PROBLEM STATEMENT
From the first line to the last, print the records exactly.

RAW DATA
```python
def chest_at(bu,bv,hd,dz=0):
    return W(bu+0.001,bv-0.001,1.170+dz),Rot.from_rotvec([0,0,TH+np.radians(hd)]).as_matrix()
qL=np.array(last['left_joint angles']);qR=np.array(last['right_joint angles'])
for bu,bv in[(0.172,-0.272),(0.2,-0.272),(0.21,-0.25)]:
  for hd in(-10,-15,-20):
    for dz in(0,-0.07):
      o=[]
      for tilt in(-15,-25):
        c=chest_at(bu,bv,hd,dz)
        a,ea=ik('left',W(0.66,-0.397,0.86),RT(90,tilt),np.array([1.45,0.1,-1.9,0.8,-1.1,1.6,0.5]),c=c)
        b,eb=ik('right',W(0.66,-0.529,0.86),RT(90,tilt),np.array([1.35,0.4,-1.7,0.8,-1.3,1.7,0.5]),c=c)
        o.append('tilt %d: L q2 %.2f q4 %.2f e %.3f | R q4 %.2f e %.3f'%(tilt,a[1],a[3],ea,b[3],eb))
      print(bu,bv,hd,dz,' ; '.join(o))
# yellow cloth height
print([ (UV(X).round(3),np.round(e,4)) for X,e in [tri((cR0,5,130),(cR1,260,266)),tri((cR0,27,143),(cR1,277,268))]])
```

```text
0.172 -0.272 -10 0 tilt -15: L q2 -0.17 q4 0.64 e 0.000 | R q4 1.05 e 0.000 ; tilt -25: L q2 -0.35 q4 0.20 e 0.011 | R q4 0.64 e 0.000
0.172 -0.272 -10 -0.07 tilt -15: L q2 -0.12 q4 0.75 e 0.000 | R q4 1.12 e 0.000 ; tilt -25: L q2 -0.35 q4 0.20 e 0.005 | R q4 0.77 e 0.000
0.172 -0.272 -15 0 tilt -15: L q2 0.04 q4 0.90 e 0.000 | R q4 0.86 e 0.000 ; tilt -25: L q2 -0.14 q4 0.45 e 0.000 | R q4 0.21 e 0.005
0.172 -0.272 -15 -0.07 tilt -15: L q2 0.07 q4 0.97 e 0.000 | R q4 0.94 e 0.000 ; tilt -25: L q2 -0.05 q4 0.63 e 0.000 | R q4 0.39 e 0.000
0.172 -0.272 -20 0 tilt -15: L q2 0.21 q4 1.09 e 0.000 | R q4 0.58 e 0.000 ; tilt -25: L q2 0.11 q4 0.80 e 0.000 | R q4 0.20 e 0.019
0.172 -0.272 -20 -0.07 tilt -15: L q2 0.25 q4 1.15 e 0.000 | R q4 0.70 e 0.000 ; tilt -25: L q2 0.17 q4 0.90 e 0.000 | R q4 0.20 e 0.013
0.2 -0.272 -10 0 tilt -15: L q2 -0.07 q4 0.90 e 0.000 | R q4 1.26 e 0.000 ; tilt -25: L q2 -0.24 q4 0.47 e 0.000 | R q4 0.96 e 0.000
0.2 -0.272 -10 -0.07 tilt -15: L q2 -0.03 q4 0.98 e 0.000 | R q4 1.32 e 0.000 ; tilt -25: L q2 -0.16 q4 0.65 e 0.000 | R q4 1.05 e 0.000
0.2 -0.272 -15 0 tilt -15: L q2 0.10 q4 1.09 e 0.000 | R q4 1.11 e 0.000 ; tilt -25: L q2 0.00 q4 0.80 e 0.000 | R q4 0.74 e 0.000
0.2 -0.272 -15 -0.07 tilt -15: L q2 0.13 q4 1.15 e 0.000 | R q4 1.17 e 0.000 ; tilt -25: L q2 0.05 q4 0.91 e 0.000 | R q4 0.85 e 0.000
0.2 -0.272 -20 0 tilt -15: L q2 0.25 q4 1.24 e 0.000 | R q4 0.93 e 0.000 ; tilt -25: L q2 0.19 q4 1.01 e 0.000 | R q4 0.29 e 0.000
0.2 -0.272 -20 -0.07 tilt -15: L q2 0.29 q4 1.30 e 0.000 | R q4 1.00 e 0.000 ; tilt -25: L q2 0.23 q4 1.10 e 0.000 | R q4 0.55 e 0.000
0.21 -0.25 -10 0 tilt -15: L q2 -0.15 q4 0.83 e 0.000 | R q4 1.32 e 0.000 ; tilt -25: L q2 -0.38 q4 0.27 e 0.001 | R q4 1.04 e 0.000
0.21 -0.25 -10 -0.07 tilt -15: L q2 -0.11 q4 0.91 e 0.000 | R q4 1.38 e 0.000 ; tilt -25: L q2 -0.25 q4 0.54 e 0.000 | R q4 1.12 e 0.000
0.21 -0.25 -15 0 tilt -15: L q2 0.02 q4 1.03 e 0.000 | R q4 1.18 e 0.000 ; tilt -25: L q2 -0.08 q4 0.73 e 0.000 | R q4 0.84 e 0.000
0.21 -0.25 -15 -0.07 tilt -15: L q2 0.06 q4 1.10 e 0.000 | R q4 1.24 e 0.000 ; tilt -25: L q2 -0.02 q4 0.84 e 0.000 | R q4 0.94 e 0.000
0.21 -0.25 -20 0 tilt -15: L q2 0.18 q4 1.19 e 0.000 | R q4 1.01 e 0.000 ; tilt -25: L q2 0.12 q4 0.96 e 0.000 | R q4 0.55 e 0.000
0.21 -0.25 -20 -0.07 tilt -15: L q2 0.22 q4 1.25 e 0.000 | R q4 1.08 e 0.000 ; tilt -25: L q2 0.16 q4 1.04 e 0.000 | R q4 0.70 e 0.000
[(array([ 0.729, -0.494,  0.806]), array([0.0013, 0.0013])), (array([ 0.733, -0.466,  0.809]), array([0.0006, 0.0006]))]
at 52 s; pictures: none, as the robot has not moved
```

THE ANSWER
```python
def chest_at(bu,bv,hd,dz=0):
    return W(bu+0.001,bv-0.001,1.170+dz),Rot.from_rotvec([0,0,TH+np.radians(hd)]).as_matrix()
qL=np.array(last['left_joint angles']);qR=np.array(last['right_joint angles'])
for bu,bv in[(0.172,-0.272),(0.2,-0.272),(0.21,-0.25)]:
  for hd in(-10,-15,-20):
    for dz in(0,-0.07):
      o=[]
      for tilt in(-15,-25):
        c=chest_at(bu,bv,hd,dz)
        a,ea=ik('left',W(0.66,-0.397,0.86),RT(90,tilt),np.array([1.45,0.1,-1.9,0.8,-1.1,1.6,0.5]),c=c)
        b,eb=ik('right',W(0.66,-0.529,0.86),RT(90,tilt),np.array([1.35,0.4,-1.7,0.8,-1.3,1.7,0.5]),c=c)
        o.append('tilt %d: L q2 %.2f q4 %.2f e %.3f | R q4 %.2f e %.3f'%(tilt,a[1],a[3],ea,b[3],eb))
      print(bu,bv,hd,dz,' ; '.join(o))
# yellow cloth height
print([ (UV(X).round(3),np.round(e,4)) for X,e in [tri((cR0,5,130),(cR1,260,266)),tri((cR0,27,143),(cR1,277,268))]])
```

```text
0.172 -0.272 -10 0 tilt -15: L q2 -0.17 q4 0.64 e 0.000 | R q4 1.05 e 0.000 ; tilt -25: L q2 -0.35 q4 0.20 e 0.011 | R q4 0.64 e 0.000
0.172 -0.272 -10 -0.07 tilt -15: L q2 -0.12 q4 0.75 e 0.000 | R q4 1.12 e 0.000 ; tilt -25: L q2 -0.35 q4 0.20 e 0.005 | R q4 0.77 e 0.000
0.172 -0.272 -15 0 tilt -15: L q2 0.04 q4 0.90 e 0.000 | R q4 0.86 e 0.000 ; tilt -25: L q2 -0.14 q4 0.45 e 0.000 | R q4 0.21 e 0.005
0.172 -0.272 -15 -0.07 tilt -15: L q2 0.07 q4 0.97 e 0.000 | R q4 0.94 e 0.000 ; tilt -25: L q2 -0.05 q4 0.63 e 0.000 | R q4 0.39 e 0.000
0.172 -0.272 -20 0 tilt -15: L q2 0.21 q4 1.09 e 0.000 | R q4 0.58 e 0.000 ; tilt -25: L q2 0.11 q4 0.80 e 0.000 | R q4 0.20 e 0.019
0.172 -0.272 -20 -0.07 tilt -15: L q2 0.25 q4 1.15 e 0.000 | R q4 0.70 e 0.000 ; tilt -25: L q2 0.17 q4 0.90 e 0.000 | R q4 0.20 e 0.013
0.2 -0.272 -10 0 tilt -15: L q2 -0.07 q4 0.90 e 0.000 | R q4 1.26 e 0.000 ; tilt -25: L q2 -0.24 q4 0.47 e 0.000 | R q4 0.96 e 0.000
0.2 -0.272 -10 -0.07 tilt -15: L q2 -0.03 q4 0.98 e 0.000 | R q4 1.32 e 0.000 ; tilt -25: L q2 -0.16 q4 0.65 e 0.000 | R q4 1.05 e 0.000
0.2 -0.272 -15 0 tilt -15: L q2 0.10 q4 1.09 e 0.000 | R q4 1.11 e 0.000 ; tilt -25: L q2 0.00 q4 0.80 e 0.000 | R q4 0.74 e 0.000
0.2 -0.272 -15 -0.07 tilt -15: L q2 0.13 q4 1.15 e 0.000 | R q4 1.17 e 0.000 ; tilt -25: L q2 0.05 q4 0.91 e 0.000 | R q4 0.85 e 0.000
0.2 -0.272 -20 0 tilt -15: L q2 0.25 q4 1.24 e 0.000 | R q4 0.93 e 0.000 ; tilt -25: L q2 0.19 q4 1.01 e 0.000 | R q4 0.29 e 0.000
0.2 -0.272 -20 -0.07 tilt -15: L q2 0.29 q4 1.30 e 0.000 | R q4 1.00 e 0.000 ; tilt -25: L q2 0.23 q4 1.10 e 0.000 | R q4 0.55 e 0.000
0.21 -0.25 -10 0 tilt -15: L q2 -0.15 q4 0.83 e 0.000 | R q4 1.32 e 0.000 ; tilt -25: L q2 -0.38 q4 0.27 e 0.001 | R q4 1.04 e 0.000
0.21 -0.25 -10 -0.07 tilt -15: L q2 -0.11 q4 0.91 e 0.000 | R q4 1.38 e 0.000 ; tilt -25: L q2 -0.25 q4 0.54 e 0.000 | R q4 1.12 e 0.000
0.21 -0.25 -15 0 tilt -15: L q2 0.02 q4 1.03 e 0.000 | R q4 1.18 e 0.000 ; tilt -25: L q2 -0.08 q4 0.73 e 0.000 | R q4 0.84 e 0.000
0.21 -0.25 -15 -0.07 tilt -15: L q2 0.06 q4 1.10 e 0.000 | R q4 1.24 e 0.000 ; tilt -25: L q2 -0.02 q4 0.84 e 0.000 | R q4 0.94 e 0.000
0.21 -0.25 -20 0 tilt -15: L q2 0.18 q4 1.19 e 0.000 | R q4 1.01 e 0.000 ; tilt -25: L q2 0.12 q4 0.96 e 0.000 | R q4 0.55 e 0.000
0.21 -0.25 -20 -0.07 tilt -15: L q2 0.22 q4 1.25 e 0.000 | R q4 1.08 e 0.000 ; tilt -25: L q2 0.16 q4 1.04 e 0.000 | R q4 0.70 e 0.000
[(array([ 0.729, -0.494,  0.806]), array([0.0013, 0.0013])), (array([ 0.733, -0.466,  0.809]), array([0.0006, 0.0006]))]
at 52 s; pictures: none, as the robot has not moved
```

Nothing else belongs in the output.